The Federalists Introduction

In A Nutshell

With the ratification of the Constitution, the United States celebrated a new political beginning. Yet while most Americans were optimistic, great challenges still lay ahead: national and state debts, a stagnant economy, and foreign threats lurking in Florida, Canada, and the Mississippi Valley. There were internal political divisions, as well. Over the next twelve years, two presidents, George Washington and John Adams, would play the principal role in steering the young nation through these challenges. These Federalist presidents would accomplish a great deal, both domestically and internationally, but by 1800, their party and their policies would be rejected by the American public.

Why Should I Care?

Americans still celebrate George Washington as the father of the country, but the nation that began to take shape during his presidency was not the one he had in mind. The raucous political debate, combative political parties, and broad definition of freedom of speech that emerged during the 1790s are now the very things we associate with healthy democracies. But in Washington's mind, they represented a perversion of republican government and a threat to good order.

George Washington was not the only founding father anxious to avoid these sorts of politically divisive behaviors. Most Americans believed that the survival of the republic depended on the public's willingness to set aside local and individual interests for the sake of the general welfare. And in fact, Americans turned to Washington in the dark days of the 1780s because he seemed to be the only person able to bring the whole country together behind a common vision. But in this Washington would ultimately fail, and the political landscape he passed on to his successor, John Adams, would be even more bitterly divided than the one he inherited.

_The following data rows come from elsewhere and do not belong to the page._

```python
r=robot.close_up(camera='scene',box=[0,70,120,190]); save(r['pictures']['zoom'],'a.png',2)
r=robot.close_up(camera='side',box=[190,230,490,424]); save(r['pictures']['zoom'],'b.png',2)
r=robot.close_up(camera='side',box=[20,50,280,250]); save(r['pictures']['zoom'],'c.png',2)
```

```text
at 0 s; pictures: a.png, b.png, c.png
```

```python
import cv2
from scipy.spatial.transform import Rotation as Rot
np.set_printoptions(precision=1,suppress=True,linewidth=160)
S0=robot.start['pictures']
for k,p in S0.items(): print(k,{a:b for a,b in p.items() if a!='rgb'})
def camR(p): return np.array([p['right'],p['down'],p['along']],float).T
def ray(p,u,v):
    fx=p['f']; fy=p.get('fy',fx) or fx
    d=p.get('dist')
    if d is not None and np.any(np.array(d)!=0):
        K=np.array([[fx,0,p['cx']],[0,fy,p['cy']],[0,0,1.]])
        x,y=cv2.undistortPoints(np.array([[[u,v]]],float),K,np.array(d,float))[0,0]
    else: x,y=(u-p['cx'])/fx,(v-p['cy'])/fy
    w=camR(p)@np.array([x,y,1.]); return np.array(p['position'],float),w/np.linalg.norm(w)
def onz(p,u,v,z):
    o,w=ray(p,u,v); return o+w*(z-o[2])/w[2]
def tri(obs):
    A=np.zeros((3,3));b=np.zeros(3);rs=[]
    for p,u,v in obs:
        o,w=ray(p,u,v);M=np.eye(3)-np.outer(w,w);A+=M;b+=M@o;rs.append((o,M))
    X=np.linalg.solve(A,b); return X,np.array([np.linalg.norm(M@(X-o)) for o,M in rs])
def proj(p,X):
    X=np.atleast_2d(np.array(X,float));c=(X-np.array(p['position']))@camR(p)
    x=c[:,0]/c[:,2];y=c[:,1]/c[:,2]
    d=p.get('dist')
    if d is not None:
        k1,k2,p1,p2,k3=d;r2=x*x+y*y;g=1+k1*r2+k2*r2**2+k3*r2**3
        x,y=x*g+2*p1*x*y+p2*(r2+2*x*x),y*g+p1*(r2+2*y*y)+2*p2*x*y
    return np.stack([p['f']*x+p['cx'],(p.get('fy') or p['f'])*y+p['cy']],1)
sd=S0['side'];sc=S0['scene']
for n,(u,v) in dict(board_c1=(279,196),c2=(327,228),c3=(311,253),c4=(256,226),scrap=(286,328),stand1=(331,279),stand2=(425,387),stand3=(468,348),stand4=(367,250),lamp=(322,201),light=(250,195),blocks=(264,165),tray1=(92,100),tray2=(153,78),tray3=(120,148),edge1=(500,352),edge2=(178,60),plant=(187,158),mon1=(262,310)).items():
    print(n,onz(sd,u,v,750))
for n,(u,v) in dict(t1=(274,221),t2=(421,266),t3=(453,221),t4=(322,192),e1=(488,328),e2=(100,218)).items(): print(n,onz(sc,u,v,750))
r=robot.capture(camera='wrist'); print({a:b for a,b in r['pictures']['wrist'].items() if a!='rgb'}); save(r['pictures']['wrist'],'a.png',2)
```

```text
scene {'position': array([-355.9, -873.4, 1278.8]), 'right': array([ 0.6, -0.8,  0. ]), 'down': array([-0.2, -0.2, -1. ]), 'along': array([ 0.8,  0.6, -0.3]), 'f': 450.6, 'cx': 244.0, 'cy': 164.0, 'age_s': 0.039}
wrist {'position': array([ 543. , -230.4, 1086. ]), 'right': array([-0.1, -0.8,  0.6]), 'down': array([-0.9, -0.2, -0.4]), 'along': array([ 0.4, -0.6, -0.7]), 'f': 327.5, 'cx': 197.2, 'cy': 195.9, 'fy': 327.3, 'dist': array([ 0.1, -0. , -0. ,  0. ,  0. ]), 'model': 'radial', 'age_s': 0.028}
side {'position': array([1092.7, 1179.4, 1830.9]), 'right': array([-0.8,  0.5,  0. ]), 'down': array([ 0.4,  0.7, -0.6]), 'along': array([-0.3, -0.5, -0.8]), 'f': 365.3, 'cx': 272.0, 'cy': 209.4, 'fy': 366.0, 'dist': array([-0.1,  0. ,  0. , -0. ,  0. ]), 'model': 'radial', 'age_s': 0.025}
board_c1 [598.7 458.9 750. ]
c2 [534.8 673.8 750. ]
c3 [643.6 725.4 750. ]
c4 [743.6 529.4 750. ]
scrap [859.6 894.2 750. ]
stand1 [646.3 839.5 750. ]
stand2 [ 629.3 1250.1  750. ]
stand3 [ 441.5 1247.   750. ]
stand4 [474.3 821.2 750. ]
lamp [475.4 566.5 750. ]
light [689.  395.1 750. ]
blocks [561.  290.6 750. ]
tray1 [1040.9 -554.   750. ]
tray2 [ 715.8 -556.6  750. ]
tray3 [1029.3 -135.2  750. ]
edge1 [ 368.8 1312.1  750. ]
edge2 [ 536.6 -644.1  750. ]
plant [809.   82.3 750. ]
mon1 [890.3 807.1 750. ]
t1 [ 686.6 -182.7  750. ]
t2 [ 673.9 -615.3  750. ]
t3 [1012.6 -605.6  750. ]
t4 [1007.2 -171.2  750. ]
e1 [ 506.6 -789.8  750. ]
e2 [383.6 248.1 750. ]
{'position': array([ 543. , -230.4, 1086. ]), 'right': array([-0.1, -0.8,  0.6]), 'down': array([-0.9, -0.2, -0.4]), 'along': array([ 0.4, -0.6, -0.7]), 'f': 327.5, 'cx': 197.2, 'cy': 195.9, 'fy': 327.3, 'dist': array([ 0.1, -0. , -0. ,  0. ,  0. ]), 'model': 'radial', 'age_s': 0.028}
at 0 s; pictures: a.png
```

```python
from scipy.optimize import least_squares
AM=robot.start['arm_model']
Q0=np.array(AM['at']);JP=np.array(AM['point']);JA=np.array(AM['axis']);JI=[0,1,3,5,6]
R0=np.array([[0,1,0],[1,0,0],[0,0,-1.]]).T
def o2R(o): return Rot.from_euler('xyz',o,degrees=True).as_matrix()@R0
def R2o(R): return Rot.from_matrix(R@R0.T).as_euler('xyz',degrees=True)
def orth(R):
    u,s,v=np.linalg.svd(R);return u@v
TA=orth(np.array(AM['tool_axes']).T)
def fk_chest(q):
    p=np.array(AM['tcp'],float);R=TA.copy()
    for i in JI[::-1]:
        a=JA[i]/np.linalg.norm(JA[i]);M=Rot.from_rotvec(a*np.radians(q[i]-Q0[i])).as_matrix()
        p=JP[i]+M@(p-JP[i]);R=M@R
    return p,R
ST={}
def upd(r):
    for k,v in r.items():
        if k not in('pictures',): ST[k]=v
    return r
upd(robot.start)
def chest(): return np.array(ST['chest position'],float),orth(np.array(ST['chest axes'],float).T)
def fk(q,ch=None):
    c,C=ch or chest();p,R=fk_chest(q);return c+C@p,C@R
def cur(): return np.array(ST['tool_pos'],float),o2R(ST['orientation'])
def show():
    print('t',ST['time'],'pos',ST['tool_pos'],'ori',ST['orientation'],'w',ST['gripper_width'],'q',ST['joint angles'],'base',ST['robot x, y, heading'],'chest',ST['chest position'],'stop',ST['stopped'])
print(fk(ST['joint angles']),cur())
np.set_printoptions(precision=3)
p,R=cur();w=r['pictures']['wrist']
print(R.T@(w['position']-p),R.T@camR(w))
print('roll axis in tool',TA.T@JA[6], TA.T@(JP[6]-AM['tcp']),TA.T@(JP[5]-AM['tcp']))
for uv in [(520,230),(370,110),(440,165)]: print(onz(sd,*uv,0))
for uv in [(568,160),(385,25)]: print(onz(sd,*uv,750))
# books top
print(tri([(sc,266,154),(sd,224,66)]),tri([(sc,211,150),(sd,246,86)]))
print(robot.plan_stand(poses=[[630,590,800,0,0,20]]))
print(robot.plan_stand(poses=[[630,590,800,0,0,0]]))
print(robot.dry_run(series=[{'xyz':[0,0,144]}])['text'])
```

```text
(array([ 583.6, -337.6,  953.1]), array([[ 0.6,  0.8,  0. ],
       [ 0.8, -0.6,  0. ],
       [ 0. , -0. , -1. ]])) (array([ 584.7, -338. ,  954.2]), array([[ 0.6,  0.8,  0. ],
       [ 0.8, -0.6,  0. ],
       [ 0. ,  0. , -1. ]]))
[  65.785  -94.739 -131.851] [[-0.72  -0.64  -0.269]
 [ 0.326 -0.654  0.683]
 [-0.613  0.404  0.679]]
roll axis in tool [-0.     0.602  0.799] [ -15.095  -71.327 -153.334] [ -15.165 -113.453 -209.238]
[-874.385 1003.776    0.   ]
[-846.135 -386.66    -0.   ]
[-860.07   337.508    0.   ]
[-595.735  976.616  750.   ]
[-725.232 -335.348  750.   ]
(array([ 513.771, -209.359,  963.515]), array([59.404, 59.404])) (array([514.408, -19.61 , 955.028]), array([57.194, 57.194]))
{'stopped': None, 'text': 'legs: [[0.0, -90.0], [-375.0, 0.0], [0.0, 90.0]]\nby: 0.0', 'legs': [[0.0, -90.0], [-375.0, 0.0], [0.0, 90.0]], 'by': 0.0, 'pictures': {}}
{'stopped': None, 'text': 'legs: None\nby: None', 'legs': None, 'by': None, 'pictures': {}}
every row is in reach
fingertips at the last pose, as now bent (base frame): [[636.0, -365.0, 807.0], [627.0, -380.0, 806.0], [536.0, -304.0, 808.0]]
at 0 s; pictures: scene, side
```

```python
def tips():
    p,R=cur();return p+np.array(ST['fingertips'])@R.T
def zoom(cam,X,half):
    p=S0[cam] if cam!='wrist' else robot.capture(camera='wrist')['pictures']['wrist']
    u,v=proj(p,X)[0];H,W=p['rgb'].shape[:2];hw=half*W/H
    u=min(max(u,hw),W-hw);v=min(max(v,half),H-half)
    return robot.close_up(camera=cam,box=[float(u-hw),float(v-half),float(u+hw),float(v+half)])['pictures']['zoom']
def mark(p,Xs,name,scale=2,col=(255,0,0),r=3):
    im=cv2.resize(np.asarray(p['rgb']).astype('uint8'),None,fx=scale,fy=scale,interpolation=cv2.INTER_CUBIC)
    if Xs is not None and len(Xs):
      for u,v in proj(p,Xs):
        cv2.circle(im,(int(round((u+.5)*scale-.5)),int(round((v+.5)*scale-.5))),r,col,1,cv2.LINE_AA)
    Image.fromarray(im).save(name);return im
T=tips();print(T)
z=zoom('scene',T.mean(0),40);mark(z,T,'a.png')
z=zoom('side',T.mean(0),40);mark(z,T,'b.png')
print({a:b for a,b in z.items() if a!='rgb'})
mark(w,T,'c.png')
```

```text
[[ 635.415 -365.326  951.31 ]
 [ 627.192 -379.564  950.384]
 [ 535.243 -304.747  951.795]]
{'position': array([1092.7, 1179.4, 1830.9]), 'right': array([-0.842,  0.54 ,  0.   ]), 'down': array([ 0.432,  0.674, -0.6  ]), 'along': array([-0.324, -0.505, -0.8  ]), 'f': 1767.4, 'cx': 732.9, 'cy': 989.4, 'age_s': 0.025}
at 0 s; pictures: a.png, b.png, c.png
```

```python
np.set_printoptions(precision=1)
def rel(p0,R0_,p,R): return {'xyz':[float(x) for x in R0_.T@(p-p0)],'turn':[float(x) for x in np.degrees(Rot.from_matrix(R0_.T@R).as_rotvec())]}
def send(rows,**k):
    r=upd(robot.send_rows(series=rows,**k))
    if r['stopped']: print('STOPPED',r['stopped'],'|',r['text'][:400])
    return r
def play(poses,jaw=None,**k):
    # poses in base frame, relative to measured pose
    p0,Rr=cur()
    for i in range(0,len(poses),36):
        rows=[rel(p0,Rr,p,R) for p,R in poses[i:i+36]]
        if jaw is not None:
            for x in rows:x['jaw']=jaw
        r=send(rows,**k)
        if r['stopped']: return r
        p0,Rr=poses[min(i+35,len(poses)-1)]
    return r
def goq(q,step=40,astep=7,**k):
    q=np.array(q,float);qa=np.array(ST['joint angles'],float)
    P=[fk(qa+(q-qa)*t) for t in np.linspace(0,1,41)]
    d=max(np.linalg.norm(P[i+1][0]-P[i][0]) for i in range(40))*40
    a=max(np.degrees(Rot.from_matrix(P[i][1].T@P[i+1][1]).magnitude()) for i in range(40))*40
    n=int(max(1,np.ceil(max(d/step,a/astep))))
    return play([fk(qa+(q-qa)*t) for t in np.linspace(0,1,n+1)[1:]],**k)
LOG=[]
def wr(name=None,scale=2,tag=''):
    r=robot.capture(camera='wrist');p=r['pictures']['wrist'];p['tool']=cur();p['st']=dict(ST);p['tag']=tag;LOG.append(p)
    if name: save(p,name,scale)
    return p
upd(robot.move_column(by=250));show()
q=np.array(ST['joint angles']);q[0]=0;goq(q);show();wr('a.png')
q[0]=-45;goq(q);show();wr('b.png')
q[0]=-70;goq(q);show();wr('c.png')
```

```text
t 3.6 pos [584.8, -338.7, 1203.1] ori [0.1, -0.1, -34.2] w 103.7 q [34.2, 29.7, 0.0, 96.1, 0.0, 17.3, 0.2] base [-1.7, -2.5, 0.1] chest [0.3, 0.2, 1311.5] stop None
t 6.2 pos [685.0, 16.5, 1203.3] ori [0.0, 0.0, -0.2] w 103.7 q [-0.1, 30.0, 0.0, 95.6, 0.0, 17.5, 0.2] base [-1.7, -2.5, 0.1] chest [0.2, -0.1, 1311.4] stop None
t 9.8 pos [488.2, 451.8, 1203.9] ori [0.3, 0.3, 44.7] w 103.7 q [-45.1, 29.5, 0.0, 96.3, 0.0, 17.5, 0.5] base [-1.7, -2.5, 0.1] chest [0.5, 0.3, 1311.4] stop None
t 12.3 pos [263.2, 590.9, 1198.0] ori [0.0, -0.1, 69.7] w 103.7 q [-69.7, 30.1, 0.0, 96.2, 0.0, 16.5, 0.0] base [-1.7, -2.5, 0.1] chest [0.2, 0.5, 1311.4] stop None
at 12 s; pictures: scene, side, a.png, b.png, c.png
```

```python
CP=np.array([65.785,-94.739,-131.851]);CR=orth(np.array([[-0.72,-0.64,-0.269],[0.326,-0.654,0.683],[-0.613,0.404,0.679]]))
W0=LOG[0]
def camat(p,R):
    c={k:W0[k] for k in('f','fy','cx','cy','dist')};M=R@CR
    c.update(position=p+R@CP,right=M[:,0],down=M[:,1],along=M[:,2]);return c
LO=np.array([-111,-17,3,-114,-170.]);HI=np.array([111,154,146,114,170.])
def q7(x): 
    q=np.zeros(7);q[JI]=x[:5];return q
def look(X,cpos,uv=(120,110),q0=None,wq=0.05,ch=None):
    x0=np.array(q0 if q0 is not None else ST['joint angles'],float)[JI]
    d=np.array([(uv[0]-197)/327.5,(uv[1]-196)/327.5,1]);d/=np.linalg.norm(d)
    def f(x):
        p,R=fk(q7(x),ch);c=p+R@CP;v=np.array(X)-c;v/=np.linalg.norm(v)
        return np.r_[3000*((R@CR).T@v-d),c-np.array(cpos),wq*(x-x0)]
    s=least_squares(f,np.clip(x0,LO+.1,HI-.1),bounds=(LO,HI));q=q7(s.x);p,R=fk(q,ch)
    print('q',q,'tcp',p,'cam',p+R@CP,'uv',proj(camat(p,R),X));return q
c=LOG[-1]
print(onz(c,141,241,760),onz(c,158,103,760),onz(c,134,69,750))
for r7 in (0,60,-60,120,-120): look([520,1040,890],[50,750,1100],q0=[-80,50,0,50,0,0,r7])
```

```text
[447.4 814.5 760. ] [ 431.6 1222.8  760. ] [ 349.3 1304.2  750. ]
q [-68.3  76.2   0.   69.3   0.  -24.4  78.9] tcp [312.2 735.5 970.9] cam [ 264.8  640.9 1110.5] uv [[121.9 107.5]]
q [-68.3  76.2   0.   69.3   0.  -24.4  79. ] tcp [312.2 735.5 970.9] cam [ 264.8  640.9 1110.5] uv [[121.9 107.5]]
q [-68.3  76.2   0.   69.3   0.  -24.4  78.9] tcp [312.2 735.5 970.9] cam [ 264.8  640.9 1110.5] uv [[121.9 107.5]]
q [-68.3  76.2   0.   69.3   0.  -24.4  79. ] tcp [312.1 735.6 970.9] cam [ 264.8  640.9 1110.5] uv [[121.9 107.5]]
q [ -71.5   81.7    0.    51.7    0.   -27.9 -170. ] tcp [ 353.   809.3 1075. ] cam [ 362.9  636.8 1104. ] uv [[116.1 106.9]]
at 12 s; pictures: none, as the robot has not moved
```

There is no denying Washington's importance to American history. His support for the new government was essential to its success, and his economic and foreign policies laid an important foundation for the new nation. But his political philosophy and style simply did not suit the more energetic and democratic political arena that was emerging. While his designation as father of the nation is in many ways deserved, the political order that emerged during the 1790s might at best be considered his unwanted stepchild.